There are those who see what is unseen or yet to be seen. Some people call them crazy. I call them Venture Capitalists.

Earlier this afternoon, when my only class for today was apparently cancelled, I went instead to the library to try to read something. I picked up Fortune magazine from the shelf, since the cover story promises the list of the top500 biggest firms in the world, those companies that influence the global economic ripples. What I found instead was a quieter storm in the guise of a not-so-main article.

I was drawn to this story about some guy named Marc Andreesen, a big guy with shiny bald head. I read the article straight and it turns out he was not just some guy; Marc Andreesen is The Man!

If you know Marc Zuckerberg, the 24-year old CEO of Facebook, you would identify him with Andreesen. Almost a two decades ago, when no one but geeks believe in the internet, Andreesen was the web wonderkid. Kind of like Nino Mulach, only that he shone on cyber wonders instead of intense chubbyness.

Andreesen, only 24 then and a fresh graduate, started Mosaic (some first-generation web browser) with Eric Bina. This was the time when the dotcom technology was recently but a sci-fi wishful thinking and all the other kids his age were doning on massive hair spray and/0r headbanging to Nirvana music. This was, however, Andreesen’s first real step into Sillicon Valley, a step which literally created revolutionary waves for the web world. Would you guess what’s second step? He co-found Netscape! It’s only the first (I think) single web phenomenon that ever questioned Microsoft and made it shiveringly cling to its spot big time.

The Netscape endured and thrived, not to mention earned. But MS, of course, did not take this sitting down. There was war. And eventually, Netscape tapped out and sold to AOL for a hefty price. But Andreesen did not tap out. What’s more is he dusted himself off for another round! Some few more, even.

From what I remember in the article, he next headed this web computing thing called Loudcloud. Apparently, this did not quite hit the top as the public did not seem ready for such a thing. After a major organizational downsizing and relaunching as Opsware, the project was again sold to another company.

From then on, he started being a web philantrophist, more correctly called venture capitalism. He began giving “angel money” to web startups such as Ning, a facebook-like social networking site. He carries this on with other upstarting web ideas with his partner Ben Horowitz. Now at 38, we could say that Marc Andreesen is now a necessary addition to any comprehensive manuscript of the 3 to 4-decade history of the web world, which I think, would be as thick and hefty as Marc is.

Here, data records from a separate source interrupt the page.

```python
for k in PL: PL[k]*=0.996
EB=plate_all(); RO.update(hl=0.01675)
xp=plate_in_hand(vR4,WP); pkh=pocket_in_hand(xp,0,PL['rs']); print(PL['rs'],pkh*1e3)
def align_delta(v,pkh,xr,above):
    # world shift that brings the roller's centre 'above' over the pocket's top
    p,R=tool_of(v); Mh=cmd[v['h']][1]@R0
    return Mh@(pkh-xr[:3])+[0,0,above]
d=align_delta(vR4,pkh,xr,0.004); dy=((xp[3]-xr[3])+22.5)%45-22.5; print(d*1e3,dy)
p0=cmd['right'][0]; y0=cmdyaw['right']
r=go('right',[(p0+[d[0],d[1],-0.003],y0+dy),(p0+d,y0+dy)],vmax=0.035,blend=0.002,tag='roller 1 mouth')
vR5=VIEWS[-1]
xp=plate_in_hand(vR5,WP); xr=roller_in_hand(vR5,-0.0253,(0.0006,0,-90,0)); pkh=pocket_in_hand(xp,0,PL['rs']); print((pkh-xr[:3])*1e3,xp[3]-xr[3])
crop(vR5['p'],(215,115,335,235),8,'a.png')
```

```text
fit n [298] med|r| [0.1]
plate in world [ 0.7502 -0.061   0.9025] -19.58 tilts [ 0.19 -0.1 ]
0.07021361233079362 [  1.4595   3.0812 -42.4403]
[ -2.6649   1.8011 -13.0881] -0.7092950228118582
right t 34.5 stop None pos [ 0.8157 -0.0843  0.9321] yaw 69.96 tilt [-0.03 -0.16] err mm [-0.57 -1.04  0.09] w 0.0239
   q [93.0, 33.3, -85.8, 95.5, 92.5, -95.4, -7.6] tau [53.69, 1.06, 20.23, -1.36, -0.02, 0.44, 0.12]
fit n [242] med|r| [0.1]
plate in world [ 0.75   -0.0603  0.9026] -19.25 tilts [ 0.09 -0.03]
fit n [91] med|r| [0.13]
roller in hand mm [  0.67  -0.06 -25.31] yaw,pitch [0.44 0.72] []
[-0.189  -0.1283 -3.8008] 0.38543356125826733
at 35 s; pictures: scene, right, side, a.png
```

But must anyone write that history, this latest, apparrently most nuanced part of his carreer must not be missed-out: Andreesen now sits in the thinking board of your favorite darlings of the web, Facebook and Twitter. It is like if these sites have a conscience, Andreesen’s would be one of the loudest voices to it. Come to think of it, roughly two decades after his first big wave, Andreesen is still making big ones in our generation; some of it sweeping our social lives big time.

to be concluded

(Apologies, friends, if this blog sounds so wide-eyed about Marc Andreesen’s exploits. The blogger was only two years old during his high time. And was vitrually offline for the most part of her life.)